Ito Yasuhiro, Maruichi Katsuhiko, Nakayama Naoki, Kobayashi Hiroyuki, Tatezawa Ryota, Shinada Shinitirou, Terasaka Shunsuke
Department of Neurosurgery, Kashiwaba Neurosurgical Hospital, Hokkaido, Japan.
J Neurol Surg A Cent Eur Neurosurg. 2025 Jan;86(1):99-104. doi: 10.1055/s-0043-1775989. Epub 2023 Oct 13.
There are some cases where a radial artery (RA) graft is needed for a high-flow extracranial to intracranial (EC-IC) bypass as the external carotid artery (ECA) cannot be utilized as a donor artery. In this report, we describe two cases of extracranial vertebral artery (VA) to middle cerebral artery (MCA) high-flow bypass using an RA graft with an artificial vessel as an alternative bypass technique.

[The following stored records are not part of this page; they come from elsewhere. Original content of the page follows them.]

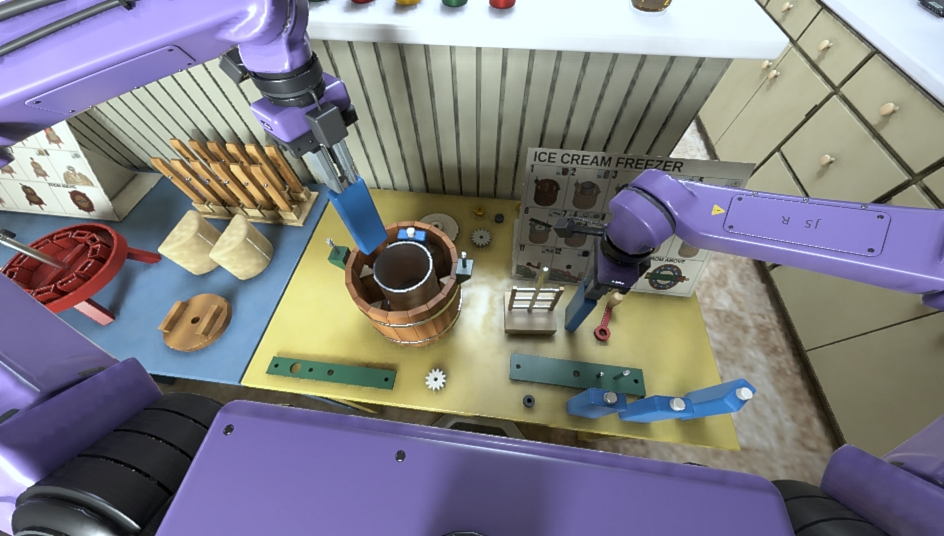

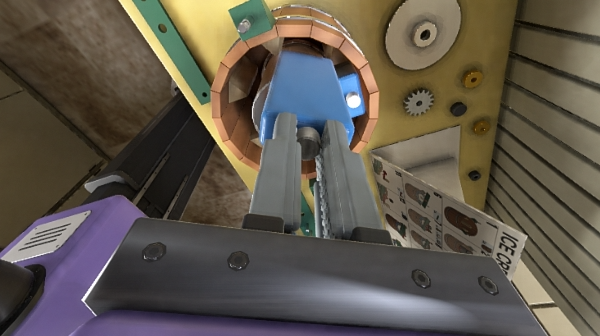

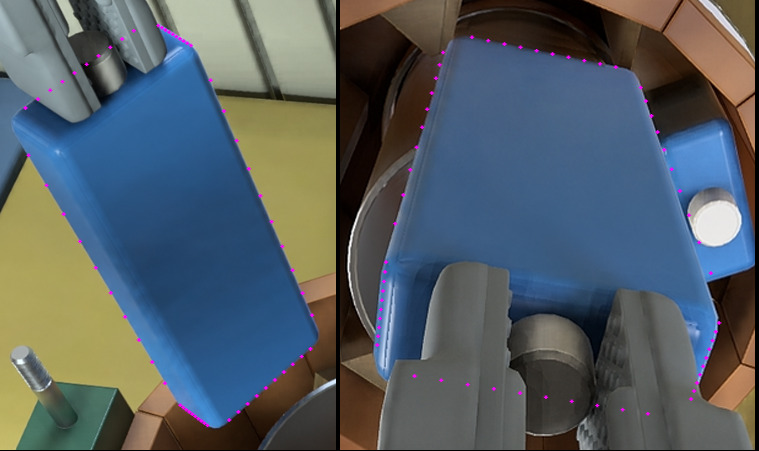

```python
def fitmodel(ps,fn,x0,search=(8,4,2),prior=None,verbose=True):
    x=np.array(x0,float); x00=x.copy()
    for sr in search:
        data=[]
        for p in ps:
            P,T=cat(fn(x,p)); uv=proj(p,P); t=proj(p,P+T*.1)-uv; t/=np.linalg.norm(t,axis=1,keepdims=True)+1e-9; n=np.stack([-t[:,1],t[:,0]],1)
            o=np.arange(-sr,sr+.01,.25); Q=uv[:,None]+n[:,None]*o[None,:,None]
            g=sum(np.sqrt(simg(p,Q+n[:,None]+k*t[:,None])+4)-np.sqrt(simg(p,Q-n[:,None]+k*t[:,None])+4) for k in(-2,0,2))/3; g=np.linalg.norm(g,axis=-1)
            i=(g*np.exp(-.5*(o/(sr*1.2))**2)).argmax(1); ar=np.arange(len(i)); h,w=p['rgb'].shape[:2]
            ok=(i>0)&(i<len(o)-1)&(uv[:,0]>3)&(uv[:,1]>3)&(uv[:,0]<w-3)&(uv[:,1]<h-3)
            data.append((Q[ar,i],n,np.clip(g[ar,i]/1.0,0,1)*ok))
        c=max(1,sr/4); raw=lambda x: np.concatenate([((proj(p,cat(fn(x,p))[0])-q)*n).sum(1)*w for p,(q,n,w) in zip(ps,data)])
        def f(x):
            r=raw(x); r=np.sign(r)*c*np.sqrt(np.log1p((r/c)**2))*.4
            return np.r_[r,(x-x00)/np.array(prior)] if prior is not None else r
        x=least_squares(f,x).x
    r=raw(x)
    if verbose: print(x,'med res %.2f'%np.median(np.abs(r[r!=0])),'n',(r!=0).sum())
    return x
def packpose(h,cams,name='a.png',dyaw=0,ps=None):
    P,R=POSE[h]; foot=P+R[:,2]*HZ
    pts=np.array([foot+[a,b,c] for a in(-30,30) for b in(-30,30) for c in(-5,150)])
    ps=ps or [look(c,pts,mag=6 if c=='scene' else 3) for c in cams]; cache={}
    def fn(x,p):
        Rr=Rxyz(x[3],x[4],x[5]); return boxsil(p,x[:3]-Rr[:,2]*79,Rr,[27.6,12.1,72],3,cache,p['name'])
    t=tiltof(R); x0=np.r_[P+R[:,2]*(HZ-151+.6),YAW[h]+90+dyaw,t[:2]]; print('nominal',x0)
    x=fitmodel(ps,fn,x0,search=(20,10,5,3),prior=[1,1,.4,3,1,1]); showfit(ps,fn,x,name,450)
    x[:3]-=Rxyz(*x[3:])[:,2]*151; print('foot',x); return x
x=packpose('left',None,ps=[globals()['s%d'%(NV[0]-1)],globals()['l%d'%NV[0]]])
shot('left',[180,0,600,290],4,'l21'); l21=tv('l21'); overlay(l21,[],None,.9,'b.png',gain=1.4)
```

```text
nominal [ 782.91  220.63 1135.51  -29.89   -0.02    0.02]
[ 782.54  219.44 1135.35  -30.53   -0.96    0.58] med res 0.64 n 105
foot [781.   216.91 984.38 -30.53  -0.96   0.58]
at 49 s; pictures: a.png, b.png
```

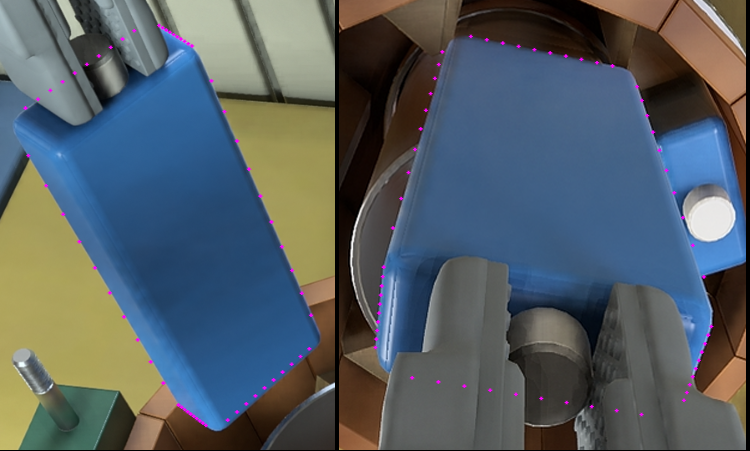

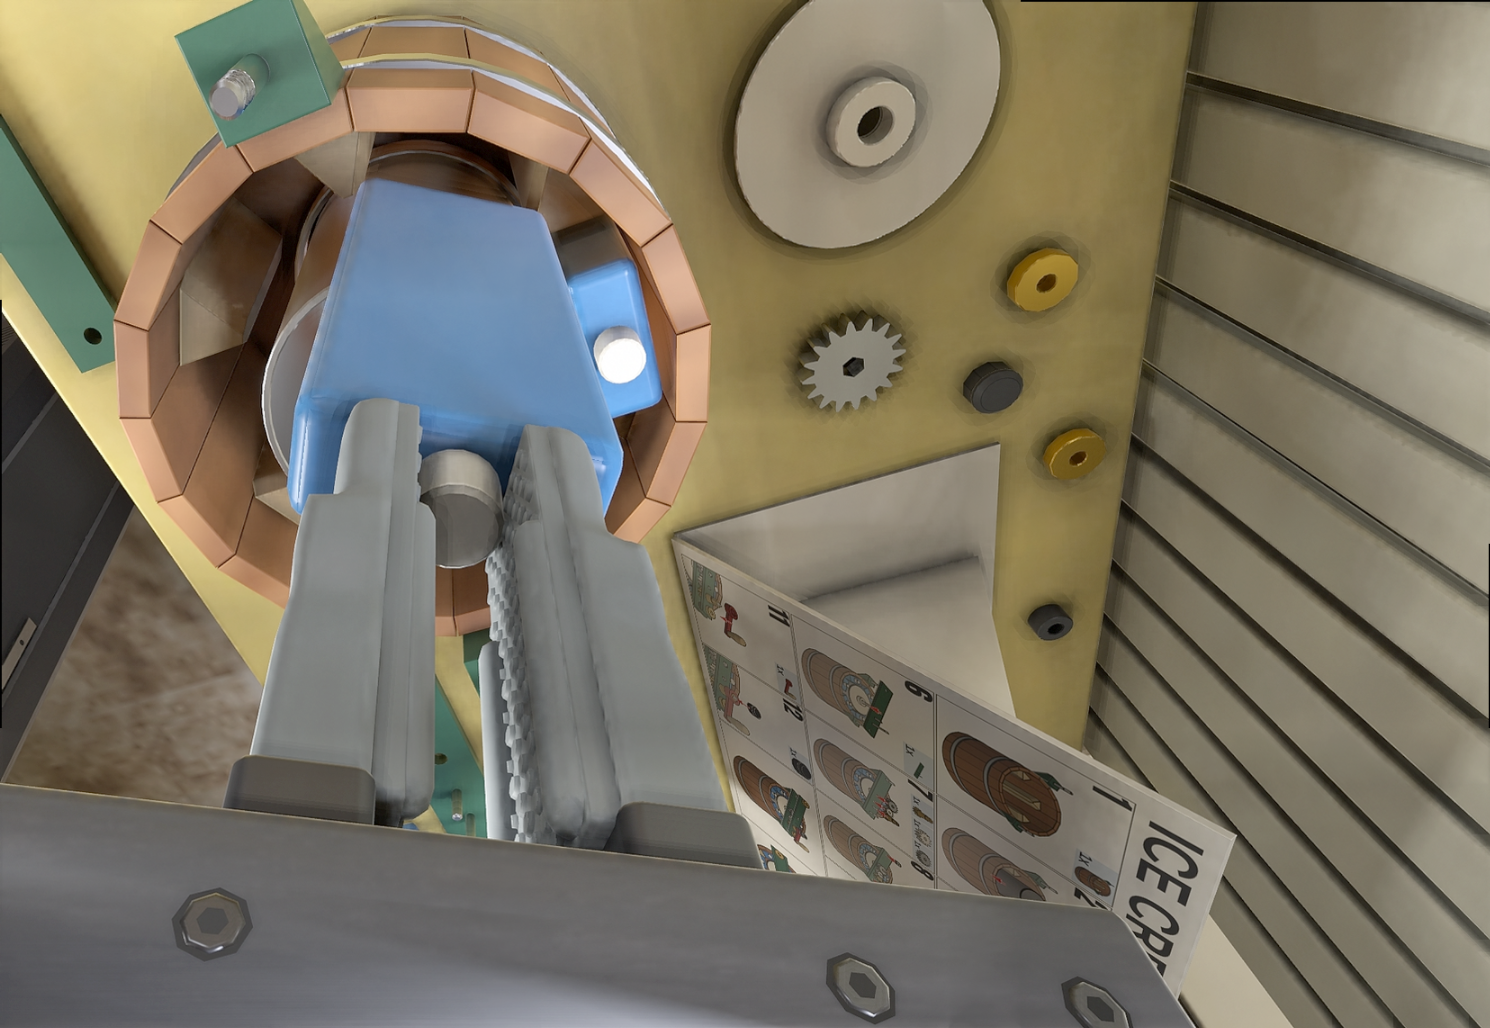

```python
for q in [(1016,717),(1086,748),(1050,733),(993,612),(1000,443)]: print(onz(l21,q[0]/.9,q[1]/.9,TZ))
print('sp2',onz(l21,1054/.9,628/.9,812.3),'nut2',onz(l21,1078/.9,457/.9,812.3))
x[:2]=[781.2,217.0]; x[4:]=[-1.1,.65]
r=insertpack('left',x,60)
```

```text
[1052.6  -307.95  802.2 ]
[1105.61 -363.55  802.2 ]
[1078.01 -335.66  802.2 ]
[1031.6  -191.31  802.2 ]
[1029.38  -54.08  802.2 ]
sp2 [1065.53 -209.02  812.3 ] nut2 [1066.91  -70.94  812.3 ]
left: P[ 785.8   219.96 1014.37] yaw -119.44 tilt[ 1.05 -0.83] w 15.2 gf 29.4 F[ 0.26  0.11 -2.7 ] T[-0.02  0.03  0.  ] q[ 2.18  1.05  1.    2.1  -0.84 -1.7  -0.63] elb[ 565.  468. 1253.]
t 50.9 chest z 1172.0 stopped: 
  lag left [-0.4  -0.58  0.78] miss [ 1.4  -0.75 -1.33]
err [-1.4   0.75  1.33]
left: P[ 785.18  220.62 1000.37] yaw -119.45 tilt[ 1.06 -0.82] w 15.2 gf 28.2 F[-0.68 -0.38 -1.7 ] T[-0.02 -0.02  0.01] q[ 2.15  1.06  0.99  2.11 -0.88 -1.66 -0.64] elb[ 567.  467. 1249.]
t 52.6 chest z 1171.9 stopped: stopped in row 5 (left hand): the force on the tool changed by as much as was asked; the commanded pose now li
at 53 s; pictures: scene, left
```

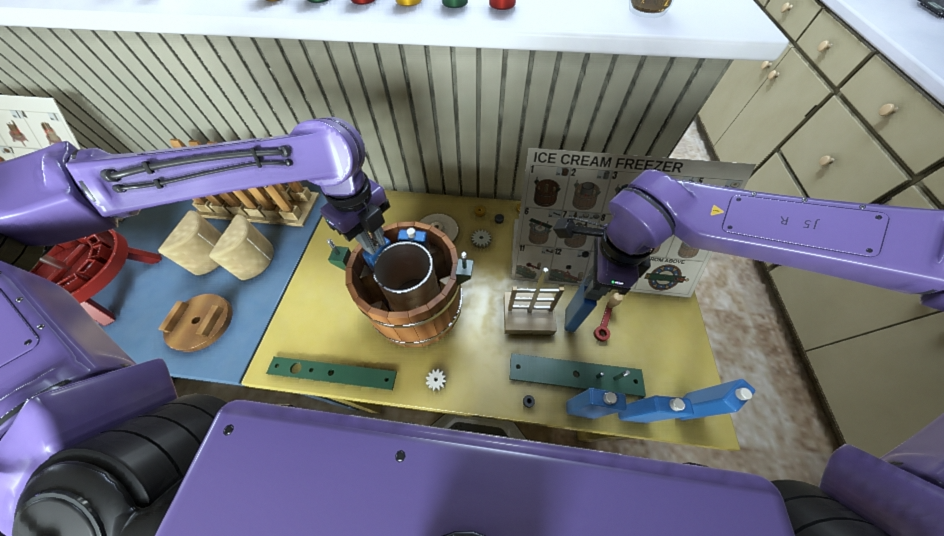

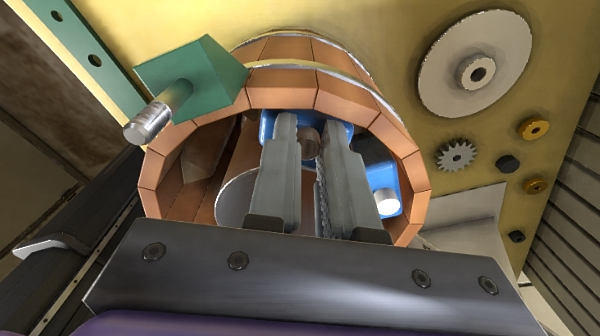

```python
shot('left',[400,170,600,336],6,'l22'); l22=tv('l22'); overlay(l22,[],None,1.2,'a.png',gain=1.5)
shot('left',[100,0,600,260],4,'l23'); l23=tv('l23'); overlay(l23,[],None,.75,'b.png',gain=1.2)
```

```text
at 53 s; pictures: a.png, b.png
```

The patient was placed supine with a head rotation of 80 degrees. After frontotemporal craniotomy, another C: -shaped skin incision was made at the retroauricular region and the V3 portion of the VA was exposed at the suboccipital triangle. Prior to attempting the high-flow bypass, the superficial temporal artery (STA) was anastomosed to the M4 portion of the MCA as an insurance bypass. The RA graft was anastomosed to the V3 portion of the VA that traveled under the periosteum at the supra-auricular region through an artificial vessel. After RA-M2 anastomosis, an alternative EC-IC bypass, the V3-RA-M2 bypass, was achieved.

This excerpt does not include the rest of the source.